Марина сняла пальто, уселась в кожаное кресло напротив женщины, радуясь в душе, что проникновение в дом прошло вполне удачно, так что она и сам не ожидала.
— Ты чаечек, моя голубка, пей горяченький, а-то на улице холодно, — сказала хозяйка, указав на столик, уставленный вазочками с печеньем, шоколадным тортиком, вафлями и еще какими-то сладостями.
Марина налила себе в чашку чая.
Два месяца назад от Марины ушел муж. Без объяснений — просто ушел, забрав свои вещи, и исчез совсем. Марина передумала много всякого. Четыре года их совместного, но бездетного брака не могли пройти даром, и чтобы вот так без слов уйти, не оставив даже записки…. У Максима был друг Сергей, единственный друг. Все два месяца он успокаивал Марину, что все пройдет, Максим вернется со дня на день. Прошел месяц, потом — второй, но Максим не вернулся. Вчера Сергей позвонил Марине и дал этот адрес. Марина попыталась расспросить его, но вместо ответа Сергей сказал: "Черт его поймет. Там такое что-то, чего я не понимаю и не пойму никогда. Я думаю, тебе нужно самой поехать и поговорить".
И вот Марина пила чай с хозяйкой дома, не зная как начать разговор.
— Меня можешь называть Матильда, — сказала толстуха, улыбнувшись. На вид ей можно было дать около пятидесяти пяти лет и килограммов сто пятьдесят не меньше.

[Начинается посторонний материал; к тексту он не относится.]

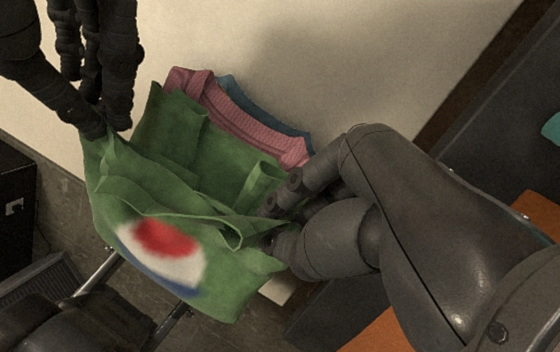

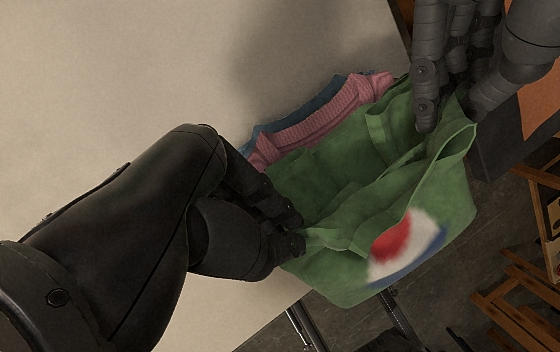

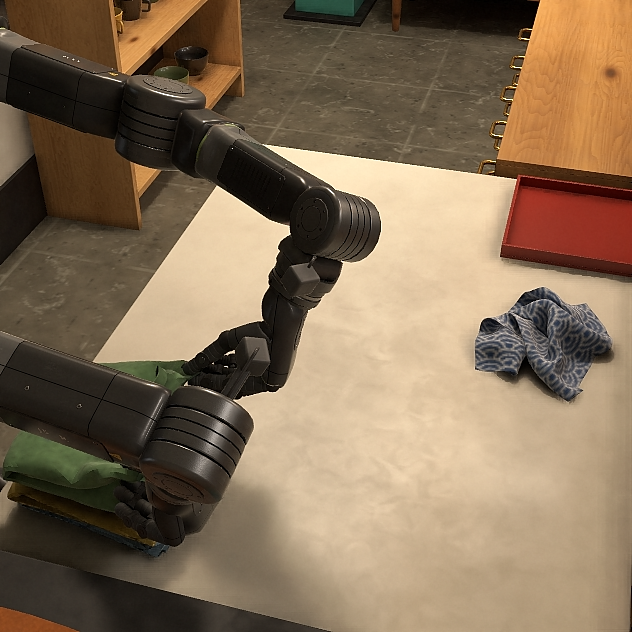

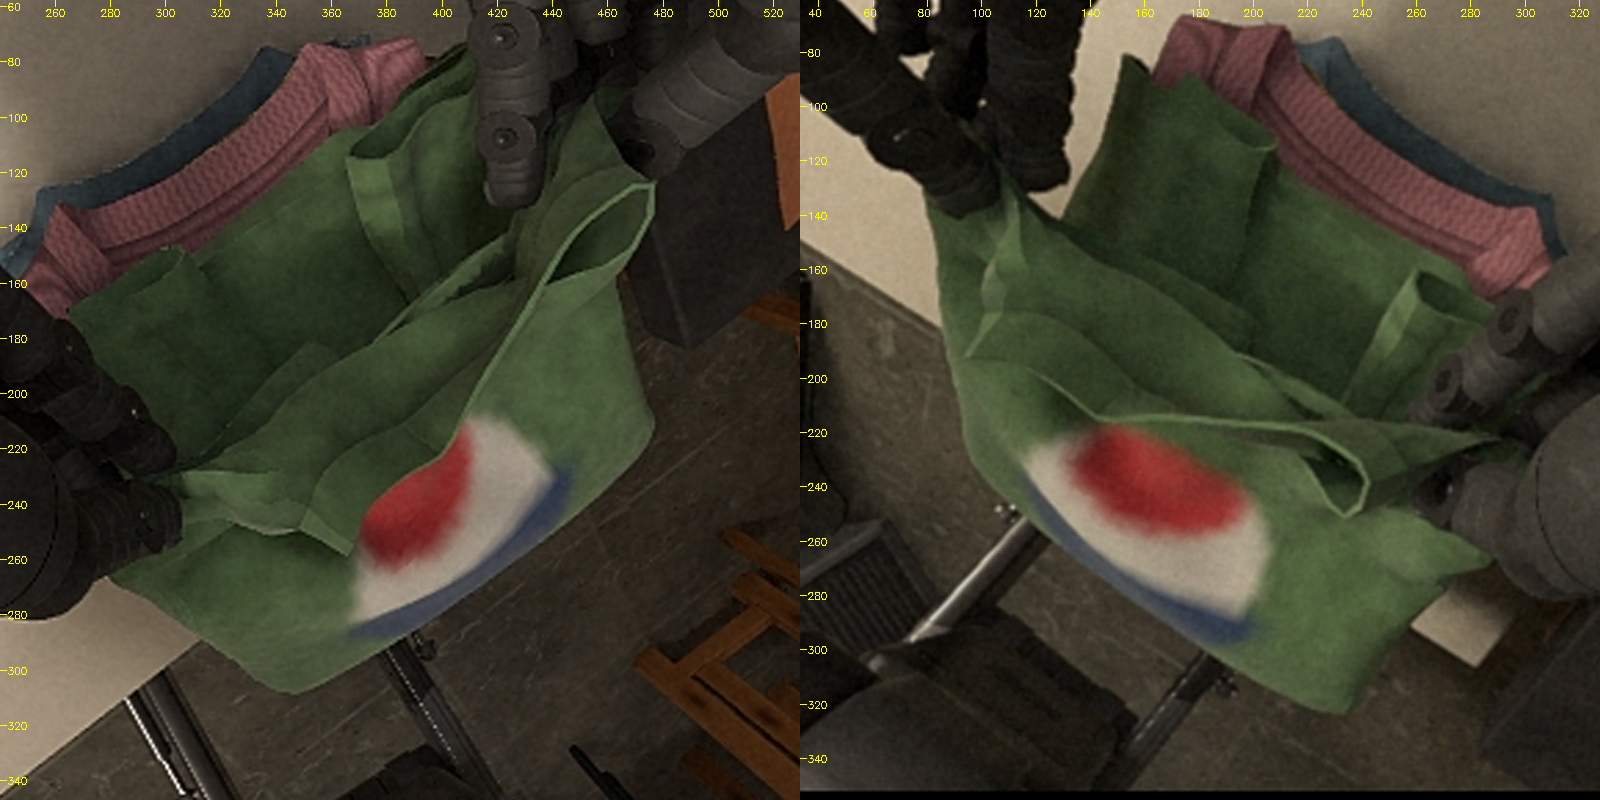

"Как бы мне о ее дочери выведать? — думала Марина, наливая себе чай в фарфоровую чашку с иллюстрацией из "Кама сутры", даже забыв представиться. — Вопрос деликатный, неизвестно, как толстуха себя поведет, когда узнает, что я за другом ее дочери пришла".
— Ты, милочка, бутербродик вот с этим чудом попробуй, — порекомендовала хозяйка, указывая алым ноготком толстого пальца на блюдце с сыром. — Это комомбэр сыр прославленный. Не самый, конечно, из самых, но у нас его любят. Ну, как?
— Вкусно, напоминает…
— Молчи! Обжора тебя побери! — взвизгнула Матильда. — Только не говори, что напоминает, иначе я с тобой тут же рассорюсь. У каждого продукта обязательно свой единственный вкус. А теперь попробуй вот эту сладость. Она приготовлена по старинному рецепту и называется струцель с миндальной массой. Помимо миндаля туда добавляется немножко, совсем чуть-чуть, розовой воды… ну вот, зачем сказала, ты бы и сама наверное определила. Вечно я спешу.